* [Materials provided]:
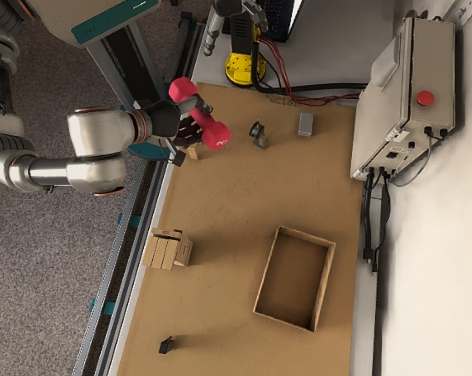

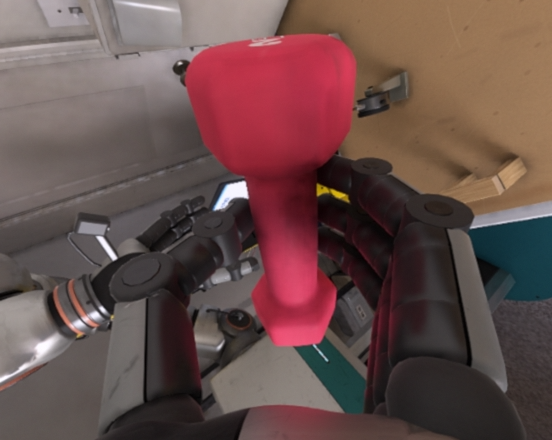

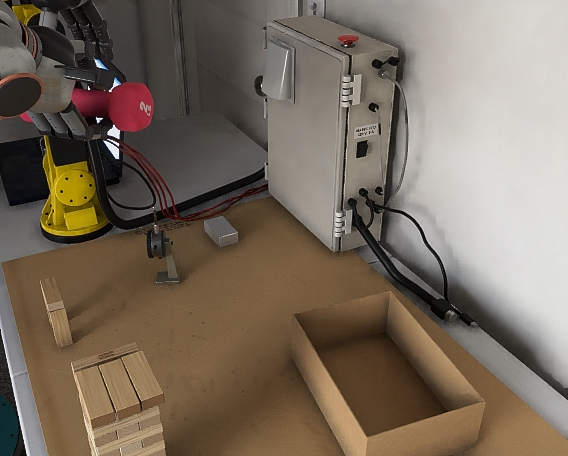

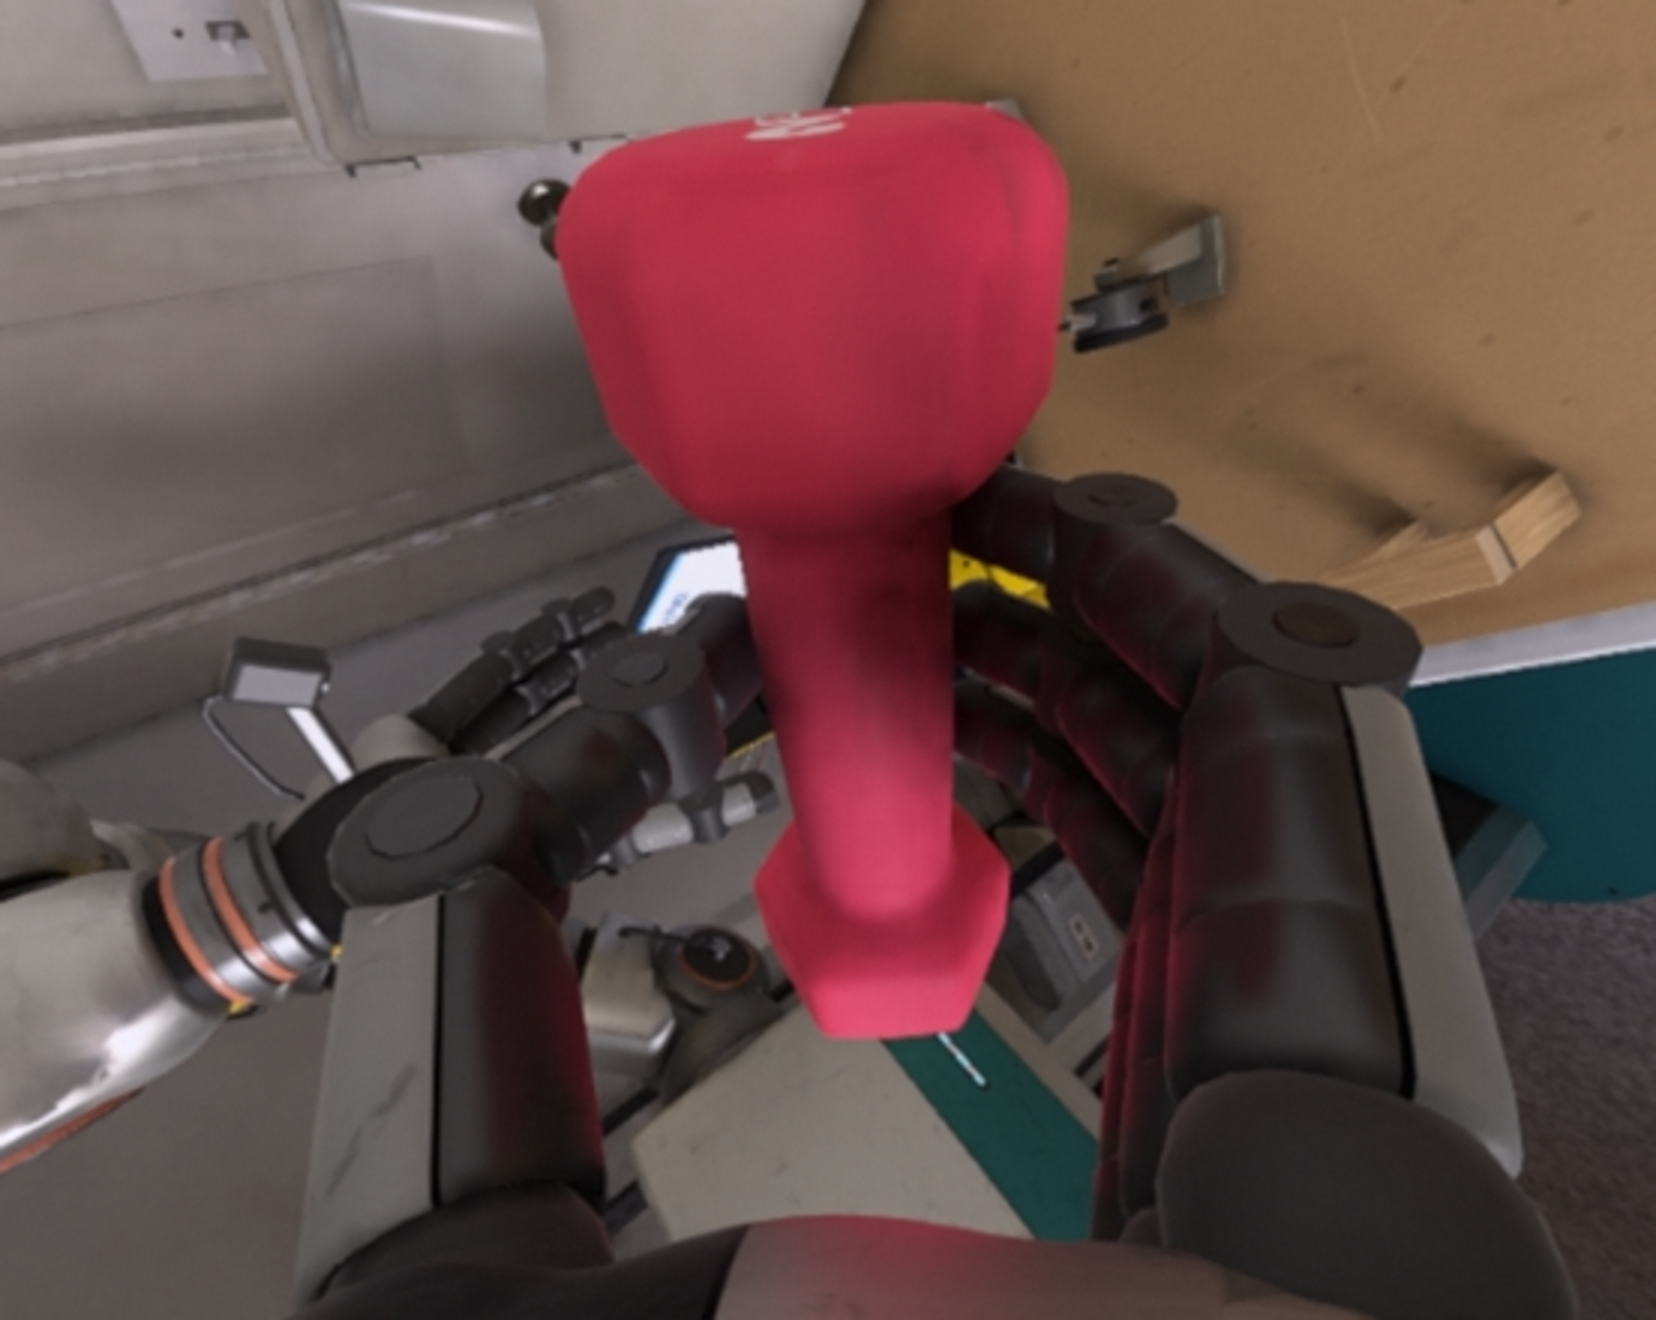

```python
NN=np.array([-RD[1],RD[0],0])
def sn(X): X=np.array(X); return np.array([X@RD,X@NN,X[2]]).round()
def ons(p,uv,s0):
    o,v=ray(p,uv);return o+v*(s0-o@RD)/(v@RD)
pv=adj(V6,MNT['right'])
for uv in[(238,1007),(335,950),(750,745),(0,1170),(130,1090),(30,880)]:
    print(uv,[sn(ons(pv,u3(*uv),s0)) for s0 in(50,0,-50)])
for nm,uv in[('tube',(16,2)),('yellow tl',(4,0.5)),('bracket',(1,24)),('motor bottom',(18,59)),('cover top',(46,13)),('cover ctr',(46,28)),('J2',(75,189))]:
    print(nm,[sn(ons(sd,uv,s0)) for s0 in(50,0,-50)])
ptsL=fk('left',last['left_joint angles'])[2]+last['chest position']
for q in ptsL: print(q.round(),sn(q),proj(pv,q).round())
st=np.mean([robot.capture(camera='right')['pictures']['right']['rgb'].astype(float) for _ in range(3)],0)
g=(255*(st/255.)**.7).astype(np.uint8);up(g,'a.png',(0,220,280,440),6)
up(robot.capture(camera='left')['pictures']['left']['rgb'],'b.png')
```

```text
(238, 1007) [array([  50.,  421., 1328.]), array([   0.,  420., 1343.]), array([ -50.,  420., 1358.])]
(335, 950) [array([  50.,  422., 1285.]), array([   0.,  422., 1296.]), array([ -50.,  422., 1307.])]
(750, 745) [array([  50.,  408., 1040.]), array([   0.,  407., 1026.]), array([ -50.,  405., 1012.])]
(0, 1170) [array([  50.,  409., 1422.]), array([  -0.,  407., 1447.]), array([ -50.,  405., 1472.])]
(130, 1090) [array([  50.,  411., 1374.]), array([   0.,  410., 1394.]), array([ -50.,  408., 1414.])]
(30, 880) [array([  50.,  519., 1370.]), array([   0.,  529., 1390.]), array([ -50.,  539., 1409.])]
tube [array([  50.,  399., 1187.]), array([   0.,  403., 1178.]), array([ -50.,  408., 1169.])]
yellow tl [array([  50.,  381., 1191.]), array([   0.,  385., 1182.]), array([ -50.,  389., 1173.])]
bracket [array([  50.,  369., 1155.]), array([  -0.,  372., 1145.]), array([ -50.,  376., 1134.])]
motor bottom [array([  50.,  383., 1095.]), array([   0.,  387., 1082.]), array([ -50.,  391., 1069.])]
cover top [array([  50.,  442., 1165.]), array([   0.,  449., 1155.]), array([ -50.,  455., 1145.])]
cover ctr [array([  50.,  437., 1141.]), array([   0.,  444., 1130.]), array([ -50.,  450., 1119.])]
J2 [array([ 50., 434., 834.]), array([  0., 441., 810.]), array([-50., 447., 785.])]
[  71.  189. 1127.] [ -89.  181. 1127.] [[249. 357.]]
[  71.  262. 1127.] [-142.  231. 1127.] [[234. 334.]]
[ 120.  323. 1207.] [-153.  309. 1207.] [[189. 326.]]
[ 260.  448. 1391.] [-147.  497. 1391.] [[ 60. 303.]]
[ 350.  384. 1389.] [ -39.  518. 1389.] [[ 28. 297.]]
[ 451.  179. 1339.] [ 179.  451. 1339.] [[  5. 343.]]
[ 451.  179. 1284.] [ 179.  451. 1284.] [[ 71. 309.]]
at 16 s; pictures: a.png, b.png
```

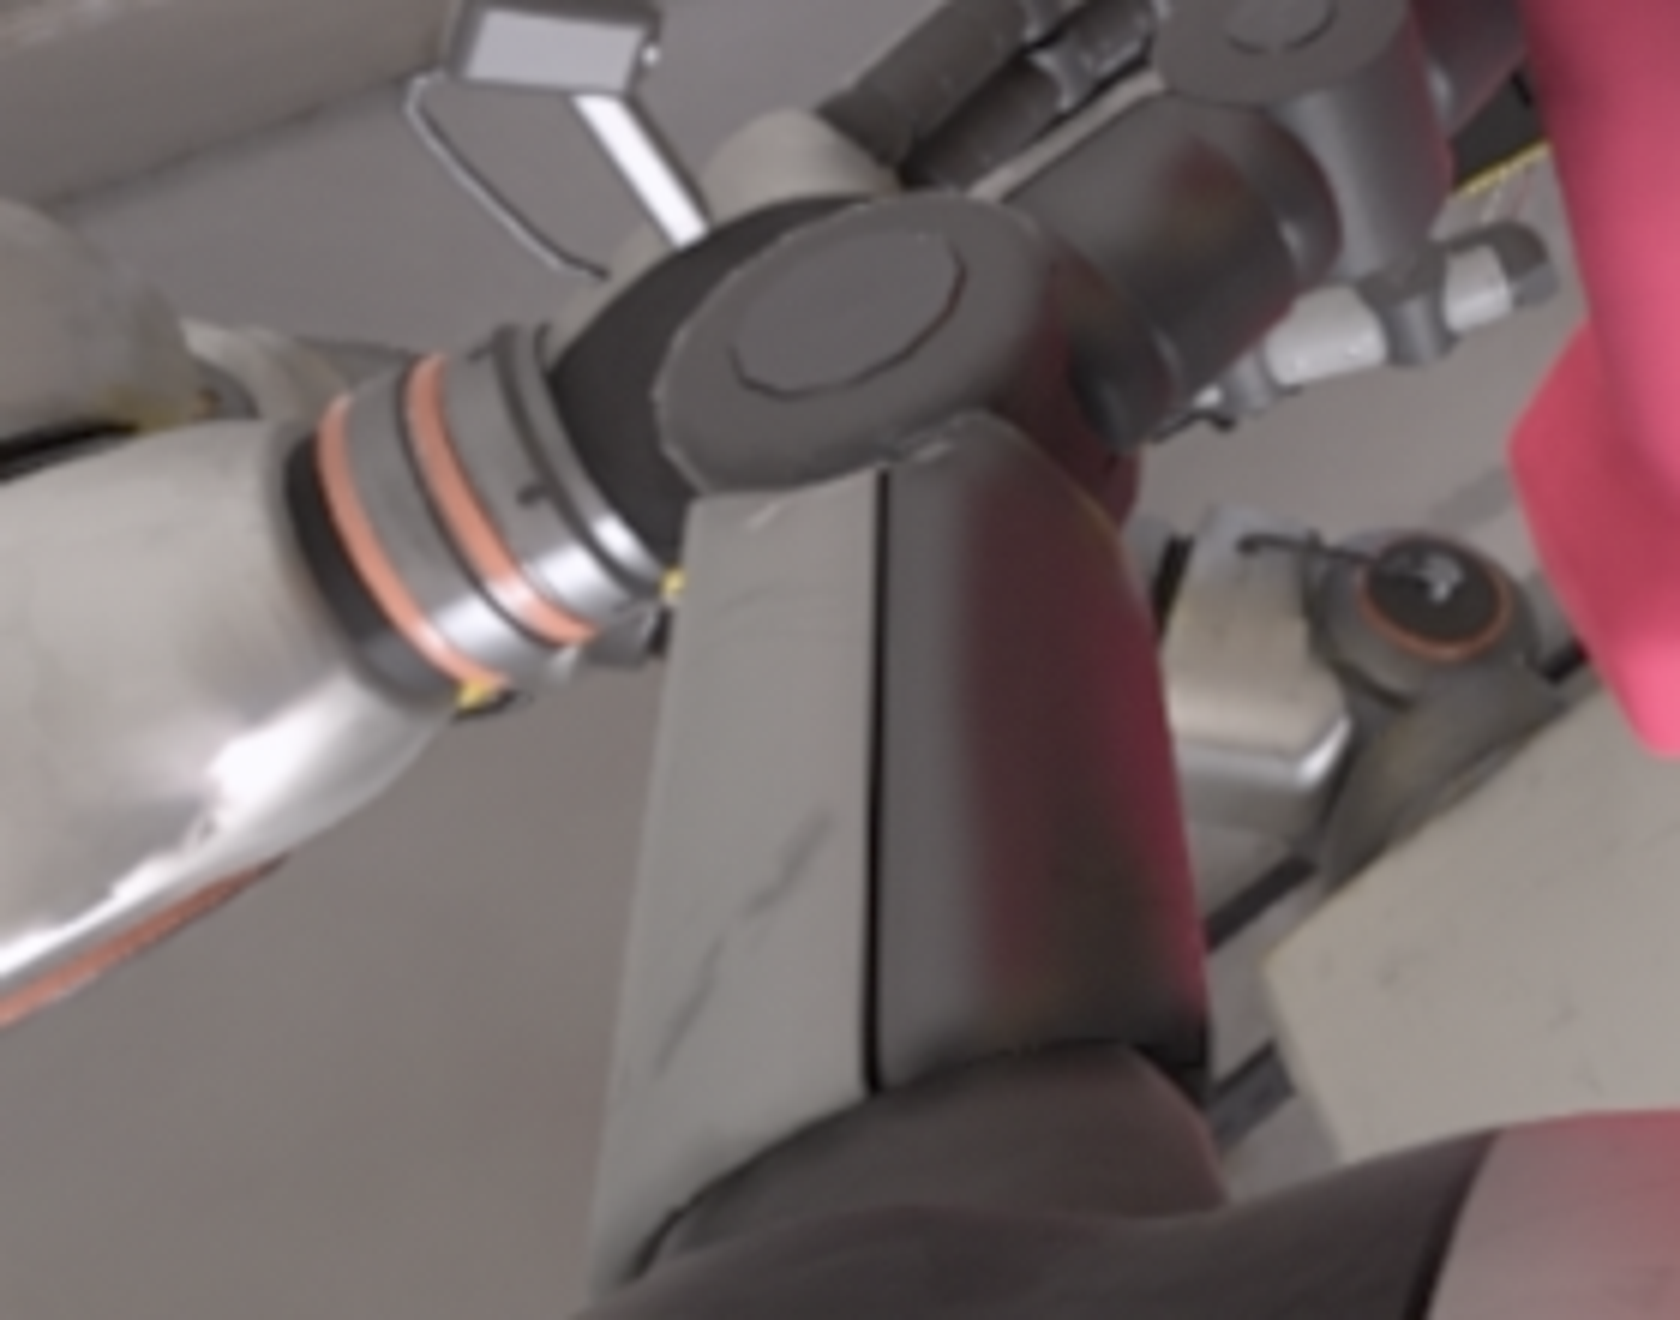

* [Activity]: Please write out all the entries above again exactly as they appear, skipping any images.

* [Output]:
```python
NN=np.array([-RD[1],RD[0],0])
def sn(X): X=np.array(X); return np.array([X@RD,X@NN,X[2]]).round()
def ons(p,uv,s0):
    o,v=ray(p,uv);return o+v*(s0-o@RD)/(v@RD)
pv=adj(V6,MNT['right'])
for uv in[(238,1007),(335,950),(750,745),(0,1170),(130,1090),(30,880)]:
    print(uv,[sn(ons(pv,u3(*uv),s0)) for s0 in(50,0,-50)])
for nm,uv in[('tube',(16,2)),('yellow tl',(4,0.5)),('bracket',(1,24)),('motor bottom',(18,59)),('cover top',(46,13)),('cover ctr',(46,28)),('J2',(75,189))]:
    print(nm,[sn(ons(sd,uv,s0)) for s0 in(50,0,-50)])
ptsL=fk('left',last['left_joint angles'])[2]+last['chest position']
for q in ptsL: print(q.round(),sn(q),proj(pv,q).round())
st=np.mean([robot.capture(camera='right')['pictures']['right']['rgb'].astype(float) for _ in range(3)],0)
g=(255*(st/255.)**.7).astype(np.uint8);up(g,'a.png',(0,220,280,440),6)
up(robot.capture(camera='left')['pictures']['left']['rgb'],'b.png')
```

```text
(238, 1007) [array([  50.,  421., 1328.]), array([   0.,  420., 1343.]), array([ -50.,  420., 1358.])]
(335, 950) [array([  50.,  422., 1285.]), array([   0.,  422., 1296.]), array([ -50.,  422., 1307.])]
(750, 745) [array([  50.,  408., 1040.]), array([   0.,  407., 1026.]), array([ -50.,  405., 1012.])]
(0, 1170) [array([  50.,  409., 1422.]), array([  -0.,  407., 1447.]), array([ -50.,  405., 1472.])]
(130, 1090) [array([  50.,  411., 1374.]), array([   0.,  410., 1394.]), array([ -50.,  408., 1414.])]
(30, 880) [array([  50.,  519., 1370.]), array([   0.,  529., 1390.]), array([ -50.,  539., 1409.])]
tube [array([  50.,  399., 1187.]), array([   0.,  403., 1178.]), array([ -50.,  408., 1169.])]
yellow tl [array([  50.,  381., 1191.]), array([   0.,  385., 1182.]), array([ -50.,  389., 1173.])]
bracket [array([  50.,  369., 1155.]), array([  -0.,  372., 1145.]), array([ -50.,  376., 1134.])]
motor bottom [array([  50.,  383., 1095.]), array([   0.,  387., 1082.]), array([ -50.,  391., 1069.])]
cover top [array([  50.,  442., 1165.]), array([   0.,  449., 1155.]), array([ -50.,  455., 1145.])]
cover ctr [array([  50.,  437., 1141.]), array([   0.,  444., 1130.]), array([ -50.,  450., 1119.])]
J2 [array([ 50., 434., 834.]), array([  0., 441., 810.]), array([-50., 447., 785.])]
[  71.  189. 1127.] [ -89.  181. 1127.] [[249. 357.]]
[  71.  262. 1127.] [-142.  231. 1127.] [[234. 334.]]
[ 120.  323. 1207.] [-153.  309. 1207.] [[189. 326.]]
[ 260.  448. 1391.] [-147.  497. 1391.] [[ 60. 303.]]
[ 350.  384. 1389.] [ -39.  518. 1389.] [[ 28. 297.]]
[ 451.  179. 1339.] [ 179.  451. 1339.] [[  5. 343.]]
[ 451.  179. 1284.] [ 179.  451. 1284.] [[ 71. 309.]]
at 16 s; pictures: a.png, b.png
```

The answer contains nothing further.